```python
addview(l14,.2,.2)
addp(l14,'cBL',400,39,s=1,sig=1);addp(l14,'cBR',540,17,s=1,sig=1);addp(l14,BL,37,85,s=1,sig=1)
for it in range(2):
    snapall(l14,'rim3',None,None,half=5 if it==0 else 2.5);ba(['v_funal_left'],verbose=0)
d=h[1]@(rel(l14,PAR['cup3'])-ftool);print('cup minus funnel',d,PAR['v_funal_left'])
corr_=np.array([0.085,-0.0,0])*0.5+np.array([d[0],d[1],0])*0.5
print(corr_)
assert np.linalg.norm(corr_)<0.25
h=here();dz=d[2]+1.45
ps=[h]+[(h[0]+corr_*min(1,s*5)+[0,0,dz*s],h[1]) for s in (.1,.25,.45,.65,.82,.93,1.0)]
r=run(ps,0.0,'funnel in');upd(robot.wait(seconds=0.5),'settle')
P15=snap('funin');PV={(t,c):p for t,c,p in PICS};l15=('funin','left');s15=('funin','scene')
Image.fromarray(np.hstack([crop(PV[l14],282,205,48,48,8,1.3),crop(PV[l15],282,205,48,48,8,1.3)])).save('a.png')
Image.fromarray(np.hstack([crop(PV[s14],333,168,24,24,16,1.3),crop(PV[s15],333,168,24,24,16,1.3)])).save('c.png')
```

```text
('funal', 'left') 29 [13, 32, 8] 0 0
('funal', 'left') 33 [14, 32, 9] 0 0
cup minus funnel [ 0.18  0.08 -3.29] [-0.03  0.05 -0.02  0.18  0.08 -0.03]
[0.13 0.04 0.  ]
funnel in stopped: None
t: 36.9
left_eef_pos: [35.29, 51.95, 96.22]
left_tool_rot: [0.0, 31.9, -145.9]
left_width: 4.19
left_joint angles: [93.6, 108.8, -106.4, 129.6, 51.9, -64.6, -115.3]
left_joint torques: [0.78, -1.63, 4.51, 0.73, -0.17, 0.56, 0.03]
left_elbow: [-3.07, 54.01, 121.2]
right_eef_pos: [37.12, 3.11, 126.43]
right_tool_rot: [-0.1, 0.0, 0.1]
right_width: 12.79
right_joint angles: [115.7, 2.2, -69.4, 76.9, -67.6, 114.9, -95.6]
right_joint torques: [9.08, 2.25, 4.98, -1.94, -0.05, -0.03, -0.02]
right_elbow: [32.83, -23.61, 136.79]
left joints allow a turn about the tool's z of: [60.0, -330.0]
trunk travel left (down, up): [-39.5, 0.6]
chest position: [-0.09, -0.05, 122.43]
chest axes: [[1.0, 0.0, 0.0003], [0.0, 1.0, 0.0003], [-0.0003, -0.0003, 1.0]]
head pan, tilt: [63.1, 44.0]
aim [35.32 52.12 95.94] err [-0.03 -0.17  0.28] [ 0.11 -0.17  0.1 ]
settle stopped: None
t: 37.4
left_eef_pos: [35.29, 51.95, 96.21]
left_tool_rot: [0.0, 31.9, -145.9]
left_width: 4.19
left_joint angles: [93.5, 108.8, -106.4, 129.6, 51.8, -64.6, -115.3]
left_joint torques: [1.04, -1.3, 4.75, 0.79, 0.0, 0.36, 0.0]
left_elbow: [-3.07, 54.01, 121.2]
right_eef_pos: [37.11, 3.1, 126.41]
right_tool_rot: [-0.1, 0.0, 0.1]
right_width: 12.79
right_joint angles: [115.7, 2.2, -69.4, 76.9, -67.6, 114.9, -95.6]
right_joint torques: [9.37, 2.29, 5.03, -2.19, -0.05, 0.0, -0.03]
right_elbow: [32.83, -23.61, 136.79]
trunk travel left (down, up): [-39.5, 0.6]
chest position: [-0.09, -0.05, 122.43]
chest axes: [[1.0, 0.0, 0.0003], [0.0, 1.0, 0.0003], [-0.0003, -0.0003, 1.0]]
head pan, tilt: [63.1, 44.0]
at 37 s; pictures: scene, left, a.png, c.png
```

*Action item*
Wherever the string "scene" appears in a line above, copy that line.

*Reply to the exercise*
P15=snap('funin');PV={(t,c):p for t,c,p in PICS};l15=('funin','left');s15=('funin','scene')
at 37 s; pictures: scene, left, a.png, c.png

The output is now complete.